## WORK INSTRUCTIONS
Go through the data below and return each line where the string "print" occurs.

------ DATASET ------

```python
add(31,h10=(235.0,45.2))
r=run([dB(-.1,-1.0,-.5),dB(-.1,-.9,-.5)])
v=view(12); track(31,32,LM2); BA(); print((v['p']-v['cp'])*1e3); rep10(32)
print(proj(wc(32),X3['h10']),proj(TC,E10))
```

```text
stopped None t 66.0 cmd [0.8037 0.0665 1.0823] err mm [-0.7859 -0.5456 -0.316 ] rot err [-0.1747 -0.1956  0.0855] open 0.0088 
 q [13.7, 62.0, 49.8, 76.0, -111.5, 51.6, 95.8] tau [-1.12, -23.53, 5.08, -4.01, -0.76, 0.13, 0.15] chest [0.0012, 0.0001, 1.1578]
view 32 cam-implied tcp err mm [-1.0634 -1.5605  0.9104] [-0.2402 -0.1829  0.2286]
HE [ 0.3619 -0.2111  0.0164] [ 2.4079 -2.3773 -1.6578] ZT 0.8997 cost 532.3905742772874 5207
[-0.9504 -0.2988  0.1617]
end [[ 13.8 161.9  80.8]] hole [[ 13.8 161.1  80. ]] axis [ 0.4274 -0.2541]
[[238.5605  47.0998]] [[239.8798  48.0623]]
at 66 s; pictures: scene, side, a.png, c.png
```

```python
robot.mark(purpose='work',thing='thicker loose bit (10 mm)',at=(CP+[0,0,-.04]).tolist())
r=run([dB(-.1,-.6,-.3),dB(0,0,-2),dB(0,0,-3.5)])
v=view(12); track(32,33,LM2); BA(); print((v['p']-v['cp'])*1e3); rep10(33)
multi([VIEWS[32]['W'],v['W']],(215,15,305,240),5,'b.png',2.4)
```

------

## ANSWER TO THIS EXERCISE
v=view(12); track(31,32,LM2); BA(); print((v['p']-v['cp'])*1e3); rep10(32)
print(proj(wc(32),X3['h10']),proj(TC,E10))
v=view(12); track(32,33,LM2); BA(); print((v['p']-v['cp'])*1e3); rep10(33)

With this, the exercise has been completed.